While working in post-graduate physics at Columbia University, Targ was introduced to Theosophy, Vedanta and Kundalini meditation, and learned about reincarnation from a lecture on the Bridey Murphy case. During this time, he began a lifelong study and practice of Buddhism.
In May 1956, Targ left university to work in plasma physics at the research laboratories of Sperry Gyroscope Co in Great Neck, New York. There he learned to design and build high-powered microwave tubes in which electron beams travelled at nearly the speed of light, and secretly adjusted one of them to use in a successful psychokinesis experiment.4 He also built a copy of an apparatus used for psychokinesis by the Swedish engineer Haakon Forwald for Eileen J Garrett and the Parapsychology Foundation.
In 1958, Targ left Sperry to join the Technical Research Group on Long Island in an abortive attempt to build the first laser. Three years later he accepted an offer to work in the laser laboratory of Sylvania Electric in Palo Alto, California. After attending a lecture at Stanford University on parapsychology he co-founded a parapsychology research group with three other professors, including Charles Tart. Targ collaborated with Tart in building a four-choice ESP tester that provided immediate feedback.

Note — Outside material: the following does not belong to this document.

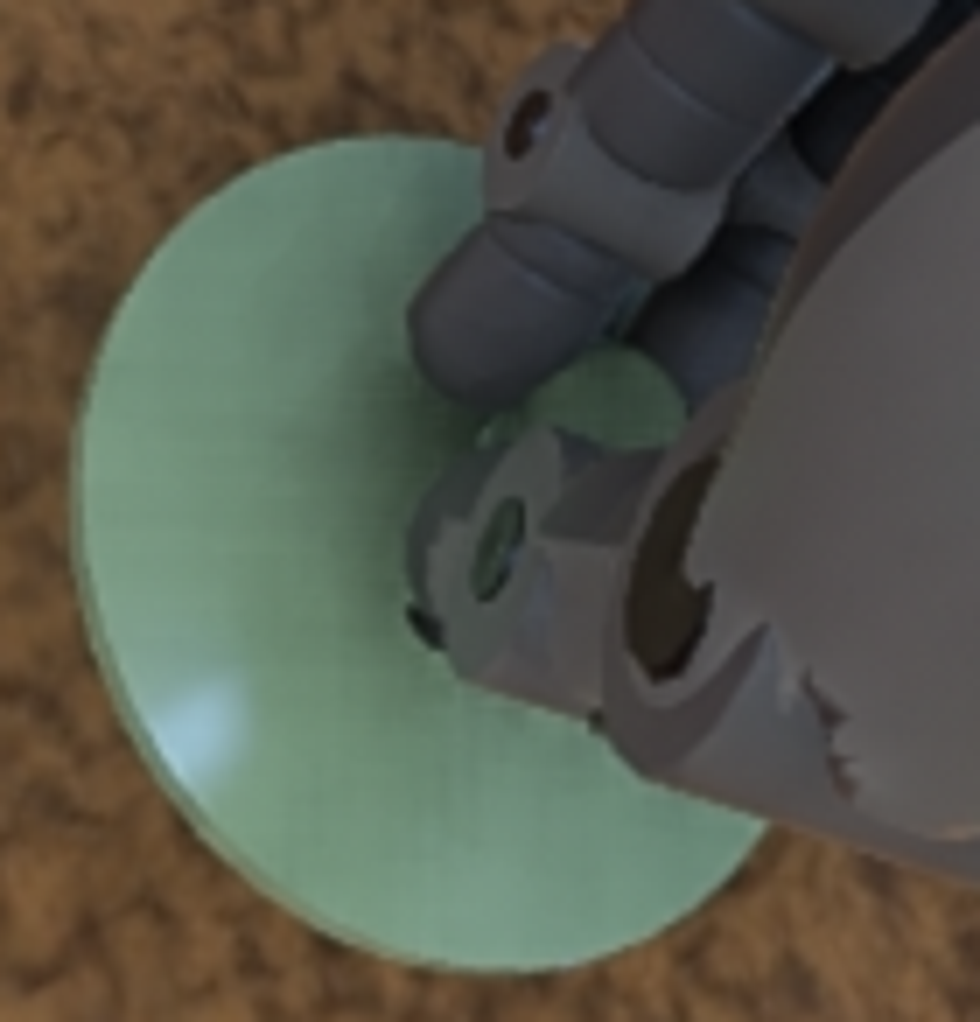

In 1972, Targ aspired to start an ESP research programme at the Stanford Research Institute (SRI). At a NASA conference about Russian parapsychology research, where he spoke about experiments he had done on the ESP tester, he met informally with two top NASA officials, one of whom was concerned that the Russians were getting ahead of the USA in psi research. Targ and physicist Harold Puthoff, who worked at SRI, were offered a contract to set up a psi research programme, and SRI agreed to host it. Targ writes: ‘In my experience trying to interest people to support ESP research, I have often found that the top people in most organizations know that psi is real and are willing to admit it’.5
In 2018, Targ produced a documentary film called Third Eye Spies, describing the true story of two decades of Central Intelligence Agency (CIA) psychic spying at SRI.
Star Gate Remote Viewing
Targ defines remote viewing as ‘an ability we all have to a greater or lesser degree, that lets us describe and experience activities or events blocked from ordinary perception by distance or time’.6 This means it includes a precognitive element: ‘We have learned that it is no more difficult to psychically describe a future event than to describe one that is hidden from view but has already occurred’.7 He describes remote viewing and out-of-body experiences as ends of a continuum rather than two distinct psychic phenomena.

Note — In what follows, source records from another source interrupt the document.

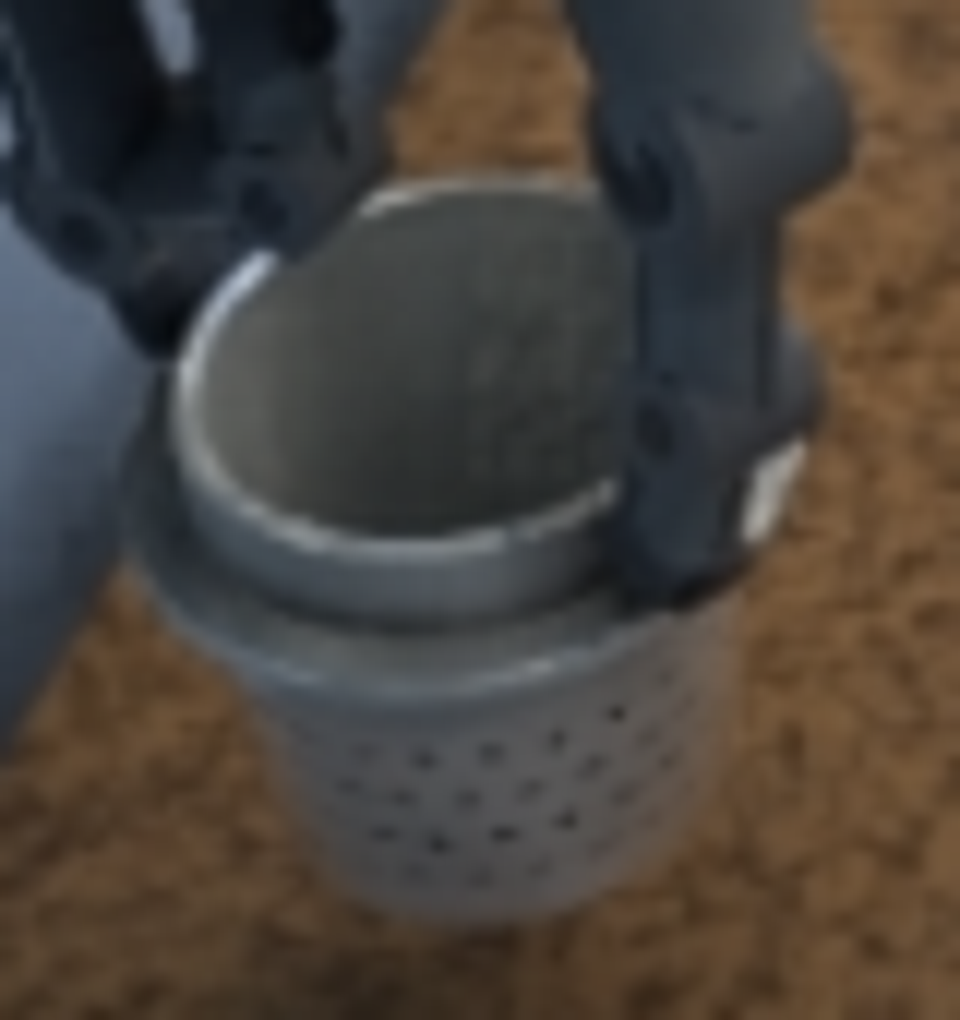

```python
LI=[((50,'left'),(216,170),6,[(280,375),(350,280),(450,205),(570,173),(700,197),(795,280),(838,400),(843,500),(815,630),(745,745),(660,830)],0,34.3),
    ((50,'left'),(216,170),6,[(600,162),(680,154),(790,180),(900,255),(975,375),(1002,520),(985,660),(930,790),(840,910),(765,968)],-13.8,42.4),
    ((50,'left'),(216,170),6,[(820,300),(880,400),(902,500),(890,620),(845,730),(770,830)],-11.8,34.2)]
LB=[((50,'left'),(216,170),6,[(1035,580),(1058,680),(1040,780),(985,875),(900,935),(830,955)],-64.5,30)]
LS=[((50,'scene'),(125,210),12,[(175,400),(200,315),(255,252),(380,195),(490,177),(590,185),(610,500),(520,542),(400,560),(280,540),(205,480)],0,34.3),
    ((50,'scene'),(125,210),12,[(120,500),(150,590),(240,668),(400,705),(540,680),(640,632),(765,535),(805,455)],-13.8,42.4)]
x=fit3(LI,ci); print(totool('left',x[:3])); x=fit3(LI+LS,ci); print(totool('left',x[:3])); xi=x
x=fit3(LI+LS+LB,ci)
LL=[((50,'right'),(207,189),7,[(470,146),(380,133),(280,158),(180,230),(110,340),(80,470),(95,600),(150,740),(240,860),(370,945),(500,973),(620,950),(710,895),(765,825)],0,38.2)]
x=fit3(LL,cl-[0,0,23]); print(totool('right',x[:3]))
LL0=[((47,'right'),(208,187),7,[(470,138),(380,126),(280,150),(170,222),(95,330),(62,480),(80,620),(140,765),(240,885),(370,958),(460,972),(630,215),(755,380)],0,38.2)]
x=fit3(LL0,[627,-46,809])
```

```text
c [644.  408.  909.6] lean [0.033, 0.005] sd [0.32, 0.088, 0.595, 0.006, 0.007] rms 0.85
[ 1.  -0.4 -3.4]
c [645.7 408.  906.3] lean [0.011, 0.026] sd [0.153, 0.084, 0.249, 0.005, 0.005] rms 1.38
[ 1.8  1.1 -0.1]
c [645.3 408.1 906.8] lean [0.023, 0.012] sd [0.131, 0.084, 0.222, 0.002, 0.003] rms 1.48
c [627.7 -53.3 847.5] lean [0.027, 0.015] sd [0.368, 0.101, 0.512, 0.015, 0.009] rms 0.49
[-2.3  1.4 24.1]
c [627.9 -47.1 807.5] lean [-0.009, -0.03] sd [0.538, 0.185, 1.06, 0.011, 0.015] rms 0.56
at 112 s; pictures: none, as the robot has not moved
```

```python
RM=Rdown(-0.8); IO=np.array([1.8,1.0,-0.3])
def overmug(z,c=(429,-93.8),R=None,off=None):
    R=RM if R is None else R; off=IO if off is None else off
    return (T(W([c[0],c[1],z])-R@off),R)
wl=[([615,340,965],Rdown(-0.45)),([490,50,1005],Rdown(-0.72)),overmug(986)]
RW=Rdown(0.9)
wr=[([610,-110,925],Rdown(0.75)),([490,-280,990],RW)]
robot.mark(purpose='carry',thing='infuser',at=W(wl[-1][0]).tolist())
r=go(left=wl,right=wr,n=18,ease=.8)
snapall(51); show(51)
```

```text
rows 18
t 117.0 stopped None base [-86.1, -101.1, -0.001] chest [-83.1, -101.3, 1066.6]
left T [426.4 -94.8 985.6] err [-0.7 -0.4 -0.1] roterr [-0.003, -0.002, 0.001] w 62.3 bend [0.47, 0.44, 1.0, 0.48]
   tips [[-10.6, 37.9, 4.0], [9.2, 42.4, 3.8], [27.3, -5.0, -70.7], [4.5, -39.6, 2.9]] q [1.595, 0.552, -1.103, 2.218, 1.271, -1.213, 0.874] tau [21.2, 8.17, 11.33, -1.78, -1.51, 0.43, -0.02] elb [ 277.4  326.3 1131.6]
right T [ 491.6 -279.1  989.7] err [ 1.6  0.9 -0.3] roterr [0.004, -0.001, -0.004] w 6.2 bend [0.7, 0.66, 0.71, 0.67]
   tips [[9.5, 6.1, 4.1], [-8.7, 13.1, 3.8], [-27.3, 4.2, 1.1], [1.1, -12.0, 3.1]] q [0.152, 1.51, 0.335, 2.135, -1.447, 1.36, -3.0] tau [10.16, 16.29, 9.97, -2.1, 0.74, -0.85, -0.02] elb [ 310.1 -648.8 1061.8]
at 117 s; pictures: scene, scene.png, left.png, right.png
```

The Star Gate programme, originally codenamed Grill Flame, was funded from 1972 to 1995 for about $25 million. The first phase was comprised of testing, recruitment and training, during which time impressive preliminary results were shared with the Pentagon. From 1978 onward, the group engaged in operational remote viewing for clients in government organisations, which besides the CIA and Federal Bureau of Investigation (FBI) included the Defense Intelligence Agency, Secret Service, Air Force Intelligence Agency, National Security Agency, Army Intelligence and Security Command, US Coast Guard and Drug Enforcement Agency.8
Psychic personnel included Joe McMoneagle, whom Targ considers today’s premier remote viewer, photographer Hella Hammid, painter Ingo Swann, and Pat Price, who had routinely used his psychic abilities in his police work, and whom Targ describes as ‘the only person I have ever known who functioned continuously day in and day out as an obvious psychic being’.9
Targ and Puthoff published their remote viewing findings in prestigious journals including Nature and the Proceedings of the Institute of Electrical and Electronics Engineers (IEEE). (See ‘Selected Articles’ below.)

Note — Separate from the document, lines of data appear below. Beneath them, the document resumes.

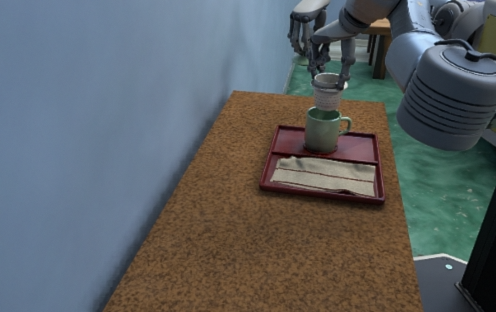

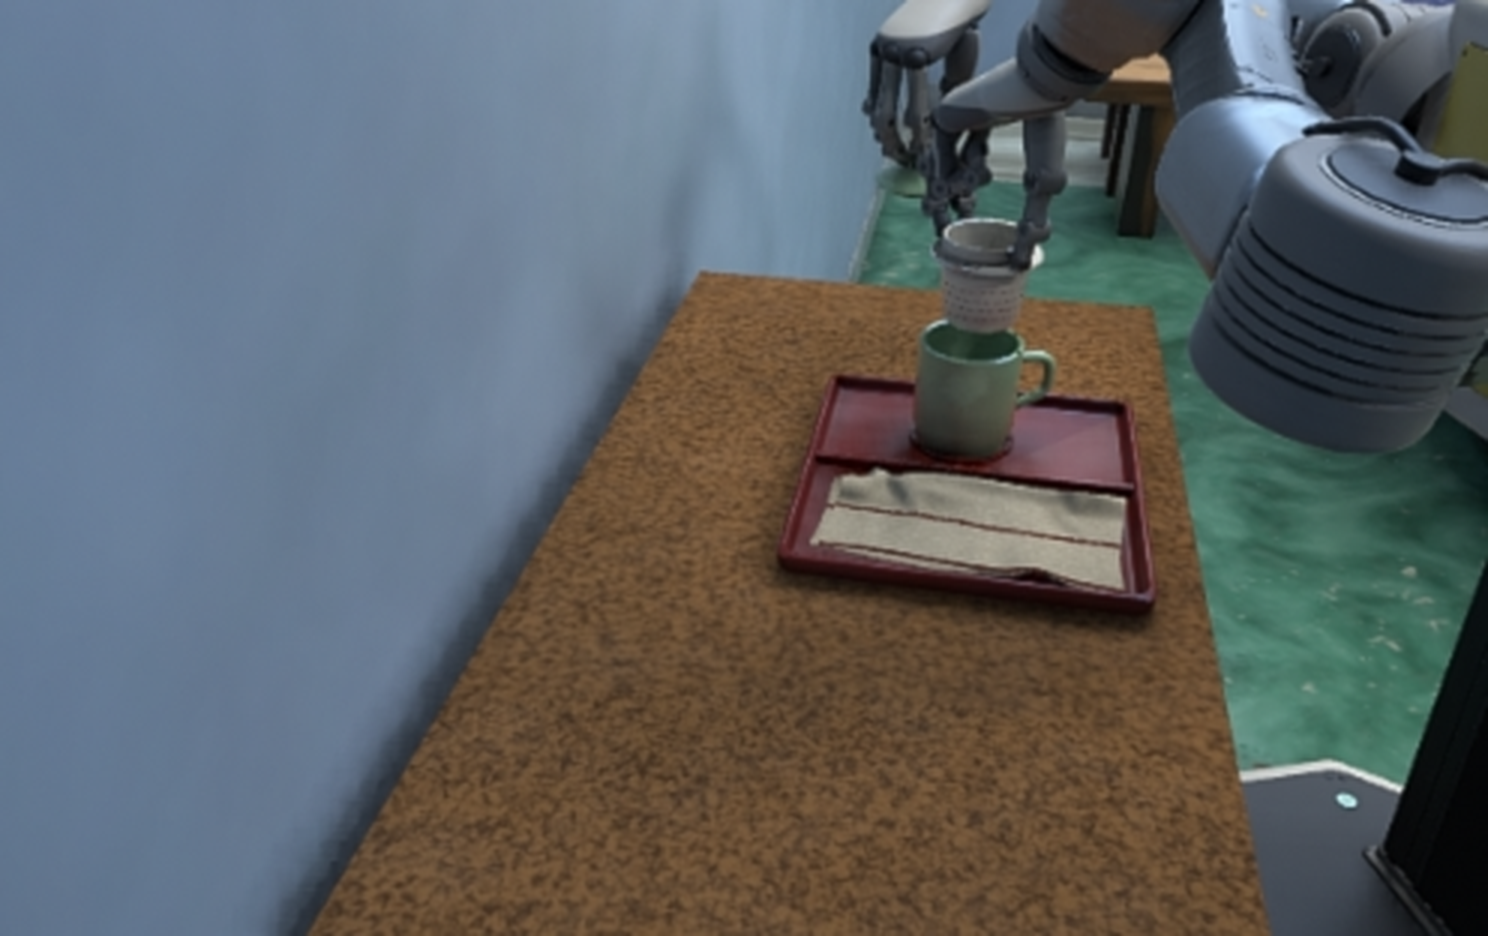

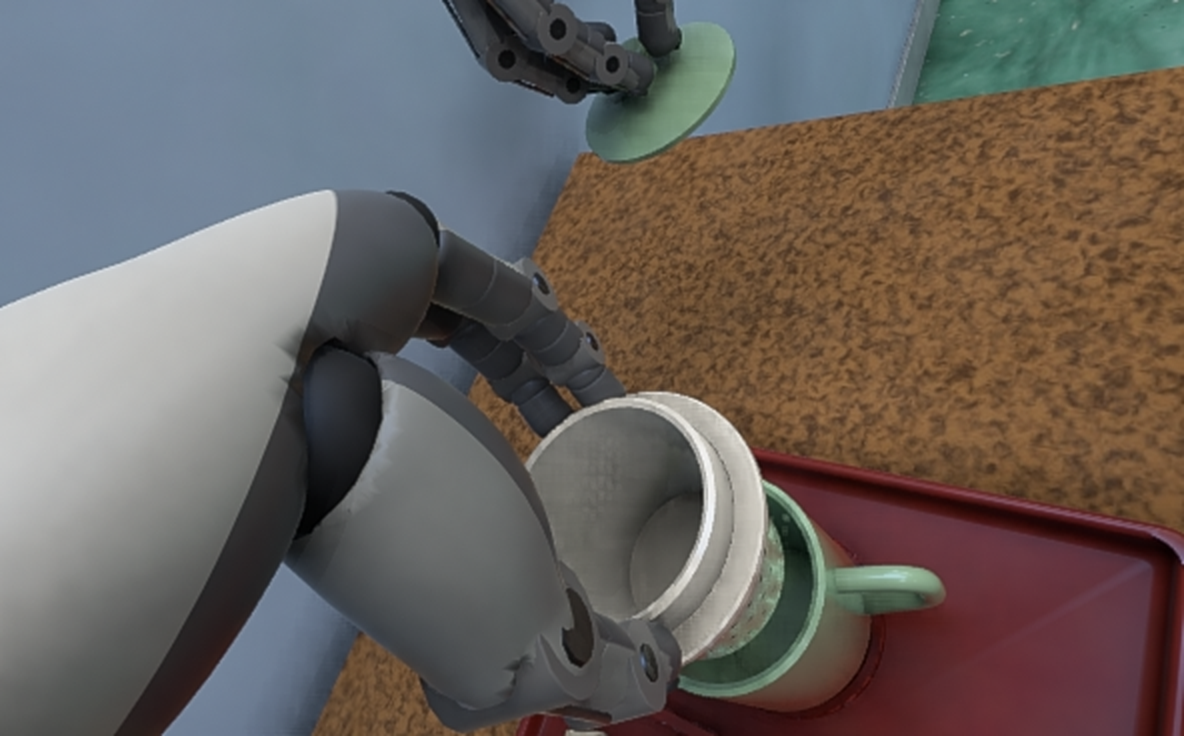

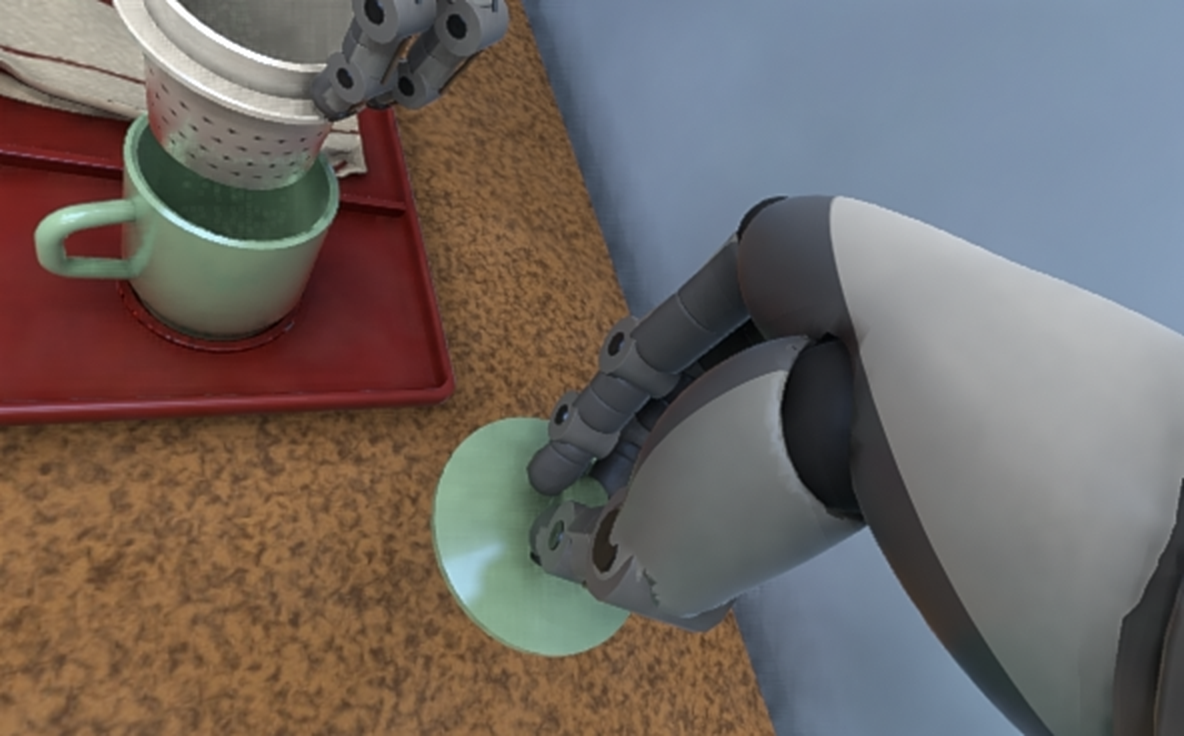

In the first test of the programme, in 1973, a CIA agent sent latitude and longitude co-ordinates to the viewers and asked for a physical description of what was there. Swann and Price described it as a super-secret crypto-radar listening site in Virginia, even identifying codenames on files; the extreme accuracy of their comments triggered a CIA investigation.
In 1974, the CIA promised to fund the project if the viewers could identify a ‘Soviet site of great interest’, for which they provided the co-ordinates. Price drew a gantry crane and other objects that closely matched information in satellite photographs.
Fig 1: Remote viewing of ‘gantry crane’. Left: Price’s drawing. Right: CIA drawing from satellite photography.10
Price also described the attempted assembly of steel spheres roughly sixty feet in diameter inside a building at the site; three years later this was found to be accurate, as described in an article in Aviation Week.11 The exact diameter of the spheres was 18 metres or 57.8 feet. This success led to a Congressional investigation over whether security had been breached.
Targ experienced viewing success in his own right, standing in for Price during an experiment to psychically track Puthoff when he was away on vacation. Targ drew an impression of structures at an airport, which was confirmed to match well with an airport Puthoff had visited.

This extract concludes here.